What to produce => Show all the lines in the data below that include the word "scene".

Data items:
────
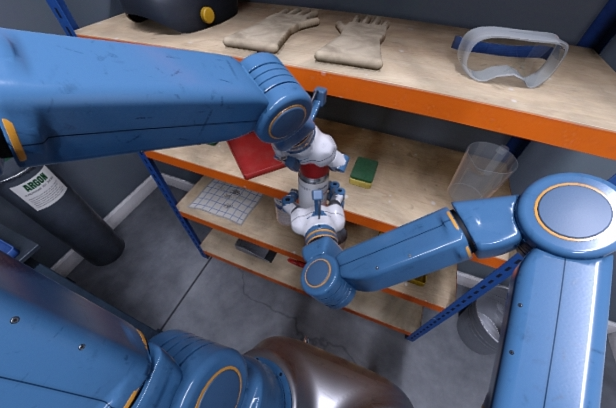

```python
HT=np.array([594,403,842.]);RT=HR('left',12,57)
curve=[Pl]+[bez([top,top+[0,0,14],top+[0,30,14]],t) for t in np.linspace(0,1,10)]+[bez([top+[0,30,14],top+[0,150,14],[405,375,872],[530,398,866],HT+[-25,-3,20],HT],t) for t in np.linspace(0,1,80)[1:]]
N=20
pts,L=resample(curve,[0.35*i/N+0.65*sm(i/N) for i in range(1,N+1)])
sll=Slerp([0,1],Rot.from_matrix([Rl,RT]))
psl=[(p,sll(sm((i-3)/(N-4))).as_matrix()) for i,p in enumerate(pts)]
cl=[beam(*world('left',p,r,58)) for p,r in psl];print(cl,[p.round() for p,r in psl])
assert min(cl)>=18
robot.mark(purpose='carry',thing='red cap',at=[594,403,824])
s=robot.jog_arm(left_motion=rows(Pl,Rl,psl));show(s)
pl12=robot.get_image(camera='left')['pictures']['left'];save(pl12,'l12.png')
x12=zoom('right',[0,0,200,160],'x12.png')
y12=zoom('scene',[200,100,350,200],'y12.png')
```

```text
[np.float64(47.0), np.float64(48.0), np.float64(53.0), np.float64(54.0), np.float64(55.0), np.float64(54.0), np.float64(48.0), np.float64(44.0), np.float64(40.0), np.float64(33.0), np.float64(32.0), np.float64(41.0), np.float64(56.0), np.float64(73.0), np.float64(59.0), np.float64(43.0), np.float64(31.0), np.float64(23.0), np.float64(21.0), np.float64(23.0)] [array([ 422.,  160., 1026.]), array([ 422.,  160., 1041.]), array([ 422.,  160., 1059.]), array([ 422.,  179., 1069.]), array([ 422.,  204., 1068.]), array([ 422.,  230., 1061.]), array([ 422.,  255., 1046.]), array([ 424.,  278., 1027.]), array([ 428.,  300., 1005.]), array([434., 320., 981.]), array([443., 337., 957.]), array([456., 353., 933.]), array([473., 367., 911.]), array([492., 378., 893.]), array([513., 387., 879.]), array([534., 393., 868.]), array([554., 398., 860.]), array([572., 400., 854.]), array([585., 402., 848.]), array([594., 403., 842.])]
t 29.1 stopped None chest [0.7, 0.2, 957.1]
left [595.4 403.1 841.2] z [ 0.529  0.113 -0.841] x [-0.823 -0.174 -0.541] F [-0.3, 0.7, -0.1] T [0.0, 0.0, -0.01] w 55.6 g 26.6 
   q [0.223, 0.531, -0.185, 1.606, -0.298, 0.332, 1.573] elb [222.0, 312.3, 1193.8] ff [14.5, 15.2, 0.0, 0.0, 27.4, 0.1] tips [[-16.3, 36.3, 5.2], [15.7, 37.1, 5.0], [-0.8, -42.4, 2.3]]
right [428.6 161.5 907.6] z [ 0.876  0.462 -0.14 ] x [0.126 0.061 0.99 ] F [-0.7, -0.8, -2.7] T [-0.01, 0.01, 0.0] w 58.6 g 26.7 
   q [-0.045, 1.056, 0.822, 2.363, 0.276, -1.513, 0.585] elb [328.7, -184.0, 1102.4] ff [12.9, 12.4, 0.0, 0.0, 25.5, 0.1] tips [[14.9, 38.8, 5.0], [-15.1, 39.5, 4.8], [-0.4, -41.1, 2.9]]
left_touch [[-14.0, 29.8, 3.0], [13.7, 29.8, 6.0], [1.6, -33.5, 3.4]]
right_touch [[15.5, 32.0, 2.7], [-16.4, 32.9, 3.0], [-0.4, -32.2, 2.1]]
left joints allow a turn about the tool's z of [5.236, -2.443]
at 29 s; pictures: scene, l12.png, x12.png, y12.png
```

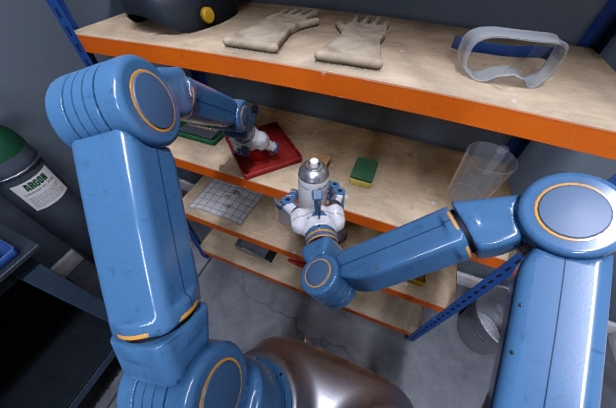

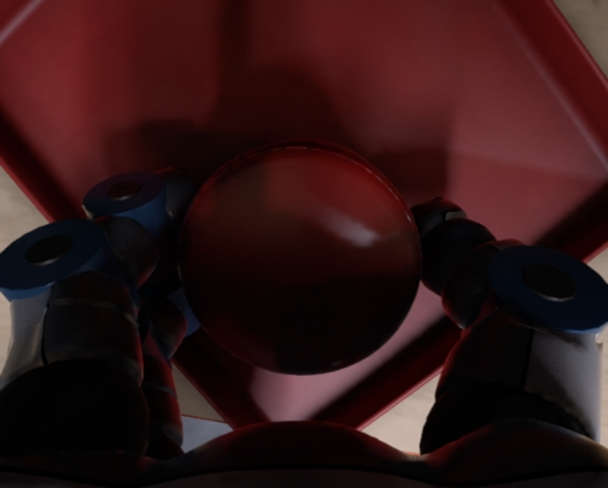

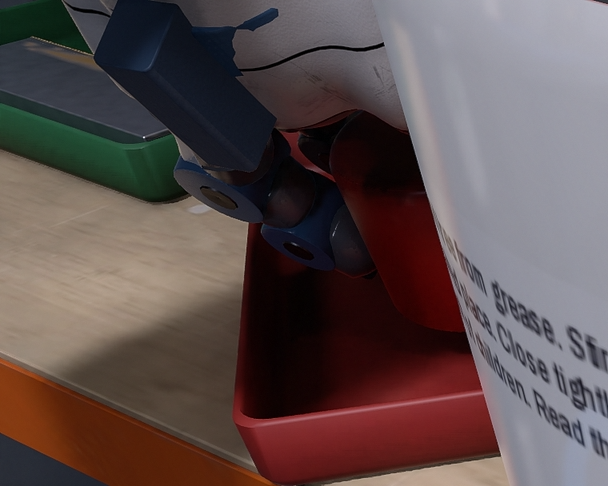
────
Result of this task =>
y12=zoom('scene',[200,100,350,200],'y12.png')
at 29 s; pictures: scene, l12.png, x12.png, y12.png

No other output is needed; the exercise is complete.